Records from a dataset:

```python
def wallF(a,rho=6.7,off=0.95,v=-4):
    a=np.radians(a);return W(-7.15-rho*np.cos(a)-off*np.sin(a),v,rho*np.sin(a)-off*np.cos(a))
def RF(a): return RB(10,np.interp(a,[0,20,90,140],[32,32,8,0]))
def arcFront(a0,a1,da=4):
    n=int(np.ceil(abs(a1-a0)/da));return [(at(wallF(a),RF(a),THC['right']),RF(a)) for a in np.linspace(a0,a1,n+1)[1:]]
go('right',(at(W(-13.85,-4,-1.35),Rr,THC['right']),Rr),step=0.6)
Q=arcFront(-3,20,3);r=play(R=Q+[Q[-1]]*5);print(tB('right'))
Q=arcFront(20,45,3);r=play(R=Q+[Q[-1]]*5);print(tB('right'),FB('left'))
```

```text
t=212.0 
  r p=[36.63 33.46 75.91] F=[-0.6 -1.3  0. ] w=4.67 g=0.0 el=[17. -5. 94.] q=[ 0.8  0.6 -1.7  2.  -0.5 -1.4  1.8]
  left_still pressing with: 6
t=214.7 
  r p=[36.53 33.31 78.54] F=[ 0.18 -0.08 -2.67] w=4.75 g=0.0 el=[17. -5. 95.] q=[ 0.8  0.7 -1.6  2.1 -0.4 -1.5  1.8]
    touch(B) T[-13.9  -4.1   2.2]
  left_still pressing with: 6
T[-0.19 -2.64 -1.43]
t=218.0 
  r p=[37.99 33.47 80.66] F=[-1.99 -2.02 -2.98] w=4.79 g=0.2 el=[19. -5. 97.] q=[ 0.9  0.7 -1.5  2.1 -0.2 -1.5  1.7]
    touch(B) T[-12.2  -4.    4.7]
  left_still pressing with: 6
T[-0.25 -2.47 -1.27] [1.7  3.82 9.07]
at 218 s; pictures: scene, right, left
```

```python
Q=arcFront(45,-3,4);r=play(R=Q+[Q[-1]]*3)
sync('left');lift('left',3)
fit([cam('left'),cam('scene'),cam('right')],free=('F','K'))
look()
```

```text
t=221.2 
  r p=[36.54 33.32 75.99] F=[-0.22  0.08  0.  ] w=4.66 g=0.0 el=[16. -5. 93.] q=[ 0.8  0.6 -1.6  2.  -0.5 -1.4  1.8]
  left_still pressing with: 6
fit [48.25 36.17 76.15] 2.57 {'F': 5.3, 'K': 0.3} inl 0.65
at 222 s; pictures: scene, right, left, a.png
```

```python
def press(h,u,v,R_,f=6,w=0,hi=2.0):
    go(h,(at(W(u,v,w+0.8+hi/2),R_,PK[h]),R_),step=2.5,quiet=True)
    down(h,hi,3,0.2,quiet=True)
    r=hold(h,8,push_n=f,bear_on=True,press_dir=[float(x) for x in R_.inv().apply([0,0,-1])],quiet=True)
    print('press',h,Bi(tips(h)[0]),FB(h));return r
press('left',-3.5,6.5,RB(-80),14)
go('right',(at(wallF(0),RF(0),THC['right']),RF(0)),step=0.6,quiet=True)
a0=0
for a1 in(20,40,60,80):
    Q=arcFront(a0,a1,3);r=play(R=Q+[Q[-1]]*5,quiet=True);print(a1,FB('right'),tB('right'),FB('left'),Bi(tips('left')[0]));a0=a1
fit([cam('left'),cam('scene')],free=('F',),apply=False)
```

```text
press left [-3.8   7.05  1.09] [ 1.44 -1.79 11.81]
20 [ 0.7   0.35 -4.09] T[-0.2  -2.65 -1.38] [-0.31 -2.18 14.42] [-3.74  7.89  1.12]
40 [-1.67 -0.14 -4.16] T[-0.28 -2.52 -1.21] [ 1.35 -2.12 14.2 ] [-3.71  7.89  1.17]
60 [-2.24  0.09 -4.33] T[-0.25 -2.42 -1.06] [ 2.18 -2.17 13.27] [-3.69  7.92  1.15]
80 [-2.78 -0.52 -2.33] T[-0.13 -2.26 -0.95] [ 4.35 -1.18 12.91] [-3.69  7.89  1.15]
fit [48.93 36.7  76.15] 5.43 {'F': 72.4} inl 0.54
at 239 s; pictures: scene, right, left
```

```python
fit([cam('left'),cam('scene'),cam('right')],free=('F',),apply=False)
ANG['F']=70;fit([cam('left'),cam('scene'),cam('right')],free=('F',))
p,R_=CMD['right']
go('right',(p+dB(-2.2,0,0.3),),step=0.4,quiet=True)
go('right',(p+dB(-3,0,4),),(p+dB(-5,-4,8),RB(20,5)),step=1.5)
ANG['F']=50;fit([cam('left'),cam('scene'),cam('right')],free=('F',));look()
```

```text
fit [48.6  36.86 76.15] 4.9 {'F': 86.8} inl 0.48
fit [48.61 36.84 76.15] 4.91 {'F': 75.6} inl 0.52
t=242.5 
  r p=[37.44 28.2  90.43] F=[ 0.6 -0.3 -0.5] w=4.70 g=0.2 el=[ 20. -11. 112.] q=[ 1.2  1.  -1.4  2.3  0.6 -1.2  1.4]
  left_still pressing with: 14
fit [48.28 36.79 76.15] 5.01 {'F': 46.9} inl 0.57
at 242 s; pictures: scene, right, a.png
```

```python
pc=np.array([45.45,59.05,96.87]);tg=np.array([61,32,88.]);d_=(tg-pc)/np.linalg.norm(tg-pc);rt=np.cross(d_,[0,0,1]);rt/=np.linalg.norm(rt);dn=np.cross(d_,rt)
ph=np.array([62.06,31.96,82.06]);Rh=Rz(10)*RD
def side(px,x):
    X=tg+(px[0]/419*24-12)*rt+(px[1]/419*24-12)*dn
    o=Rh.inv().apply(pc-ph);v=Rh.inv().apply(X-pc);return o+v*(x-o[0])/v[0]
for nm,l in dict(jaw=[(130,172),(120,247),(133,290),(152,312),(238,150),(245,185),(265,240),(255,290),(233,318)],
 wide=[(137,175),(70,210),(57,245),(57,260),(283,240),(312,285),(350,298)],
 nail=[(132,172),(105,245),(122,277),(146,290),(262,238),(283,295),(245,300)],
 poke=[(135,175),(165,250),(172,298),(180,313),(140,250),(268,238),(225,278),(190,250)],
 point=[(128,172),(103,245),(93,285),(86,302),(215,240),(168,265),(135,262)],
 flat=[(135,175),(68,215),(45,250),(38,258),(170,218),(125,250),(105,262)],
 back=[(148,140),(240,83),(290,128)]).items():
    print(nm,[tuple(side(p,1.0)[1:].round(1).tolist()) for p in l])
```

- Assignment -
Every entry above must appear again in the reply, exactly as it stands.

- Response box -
```python
def wallF(a,rho=6.7,off=0.95,v=-4):
    a=np.radians(a);return W(-7.15-rho*np.cos(a)-off*np.sin(a),v,rho*np.sin(a)-off*np.cos(a))
def RF(a): return RB(10,np.interp(a,[0,20,90,140],[32,32,8,0]))
def arcFront(a0,a1,da=4):
    n=int(np.ceil(abs(a1-a0)/da));return [(at(wallF(a),RF(a),THC['right']),RF(a)) for a in np.linspace(a0,a1,n+1)[1:]]
go('right',(at(W(-13.85,-4,-1.35),Rr,THC['right']),Rr),step=0.6)
Q=arcFront(-3,20,3);r=play(R=Q+[Q[-1]]*5);print(tB('right'))
Q=arcFront(20,45,3);r=play(R=Q+[Q[-1]]*5);print(tB('right'),FB('left'))
```

```text
t=212.0 
  r p=[36.63 33.46 75.91] F=[-0.6 -1.3  0. ] w=4.67 g=0.0 el=[17. -5. 94.] q=[ 0.8  0.6 -1.7  2.  -0.5 -1.4  1.8]
  left_still pressing with: 6
t=214.7 
  r p=[36.53 33.31 78.54] F=[ 0.18 -0.08 -2.67] w=4.75 g=0.0 el=[17. -5. 95.] q=[ 0.8  0.7 -1.6  2.1 -0.4 -1.5  1.8]
    touch(B) T[-13.9  -4.1   2.2]
  left_still pressing with: 6
T[-0.19 -2.64 -1.43]
t=218.0 
  r p=[37.99 33.47 80.66] F=[-1.99 -2.02 -2.98] w=4.79 g=0.2 el=[19. -5. 97.] q=[ 0.9  0.7 -1.5  2.1 -0.2 -1.5  1.7]
    touch(B) T[-12.2  -4.    4.7]
  left_still pressing with: 6
T[-0.25 -2.47 -1.27] [1.7  3.82 9.07]
at 218 s; pictures: scene, right, left
```

```python
Q=arcFront(45,-3,4);r=play(R=Q+[Q[-1]]*3)
sync('left');lift('left',3)
fit([cam('left'),cam('scene'),cam('right')],free=('F','K'))
look()
```

```text
t=221.2 
  r p=[36.54 33.32 75.99] F=[-0.22  0.08  0.  ] w=4.66 g=0.0 el=[16. -5. 93.] q=[ 0.8  0.6 -1.6  2.  -0.5 -1.4  1.8]
  left_still pressing with: 6
fit [48.25 36.17 76.15] 2.57 {'F': 5.3, 'K': 0.3} inl 0.65
at 222 s; pictures: scene, right, left, a.png
```

```python
def press(h,u,v,R_,f=6,w=0,hi=2.0):
    go(h,(at(W(u,v,w+0.8+hi/2),R_,PK[h]),R_),step=2.5,quiet=True)
    down(h,hi,3,0.2,quiet=True)
    r=hold(h,8,push_n=f,bear_on=True,press_dir=[float(x) for x in R_.inv().apply([0,0,-1])],quiet=True)
    print('press',h,Bi(tips(h)[0]),FB(h));return r
press('left',-3.5,6.5,RB(-80),14)
go('right',(at(wallF(0),RF(0),THC['right']),RF(0)),step=0.6,quiet=True)
a0=0
for a1 in(20,40,60,80):
    Q=arcFront(a0,a1,3);r=play(R=Q+[Q[-1]]*5,quiet=True);print(a1,FB('right'),tB('right'),FB('left'),Bi(tips('left')[0]));a0=a1
fit([cam('left'),cam('scene')],free=('F',),apply=False)
```

```text
press left [-3.8   7.05  1.09] [ 1.44 -1.79 11.81]
20 [ 0.7   0.35 -4.09] T[-0.2  -2.65 -1.38] [-0.31 -2.18 14.42] [-3.74  7.89  1.12]
40 [-1.67 -0.14 -4.16] T[-0.28 -2.52 -1.21] [ 1.35 -2.12 14.2 ] [-3.71  7.89  1.17]
60 [-2.24  0.09 -4.33] T[-0.25 -2.42 -1.06] [ 2.18 -2.17 13.27] [-3.69  7.92  1.15]
80 [-2.78 -0.52 -2.33] T[-0.13 -2.26 -0.95] [ 4.35 -1.18 12.91] [-3.69  7.89  1.15]
fit [48.93 36.7  76.15] 5.43 {'F': 72.4} inl 0.54
at 239 s; pictures: scene, right, left
```

```python
fit([cam('left'),cam('scene'),cam('right')],free=('F',),apply=False)
ANG['F']=70;fit([cam('left'),cam('scene'),cam('right')],free=('F',))
p,R_=CMD['right']
go('right',(p+dB(-2.2,0,0.3),),step=0.4,quiet=True)
go('right',(p+dB(-3,0,4),),(p+dB(-5,-4,8),RB(20,5)),step=1.5)
ANG['F']=50;fit([cam('left'),cam('scene'),cam('right')],free=('F',));look()
```

```text
fit [48.6  36.86 76.15] 4.9 {'F': 86.8} inl 0.48
fit [48.61 36.84 76.15] 4.91 {'F': 75.6} inl 0.52
t=242.5 
  r p=[37.44 28.2  90.43] F=[ 0.6 -0.3 -0.5] w=4.70 g=0.2 el=[ 20. -11. 112.] q=[ 1.2  1.  -1.4  2.3  0.6 -1.2  1.4]
  left_still pressing with: 14
fit [48.28 36.79 76.15] 5.01 {'F': 46.9} inl 0.57
at 242 s; pictures: scene, right, a.png
```

```python
pc=np.array([45.45,59.05,96.87]);tg=np.array([61,32,88.]);d_=(tg-pc)/np.linalg.norm(tg-pc);rt=np.cross(d_,[0,0,1]);rt/=np.linalg.norm(rt);dn=np.cross(d_,rt)
ph=np.array([62.06,31.96,82.06]);Rh=Rz(10)*RD
def side(px,x):
    X=tg+(px[0]/419*24-12)*rt+(px[1]/419*24-12)*dn
    o=Rh.inv().apply(pc-ph);v=Rh.inv().apply(X-pc);return o+v*(x-o[0])/v[0]
for nm,l in dict(jaw=[(130,172),(120,247),(133,290),(152,312),(238,150),(245,185),(265,240),(255,290),(233,318)],
 wide=[(137,175),(70,210),(57,245),(57,260),(283,240),(312,285),(350,298)],
 nail=[(132,172),(105,245),(122,277),(146,290),(262,238),(283,295),(245,300)],
 poke=[(135,175),(165,250),(172,298),(180,313),(140,250),(268,238),(225,278),(190,250)],
 point=[(128,172),(103,245),(93,285),(86,302),(215,240),(168,265),(135,262)],
 flat=[(135,175),(68,215),(45,250),(38,258),(170,218),(125,250),(105,262)],
 back=[(148,140),(240,83),(290,128)]).items():
    print(nm,[tuple(side(p,1.0)[1:].round(1).tolist()) for p in l])
```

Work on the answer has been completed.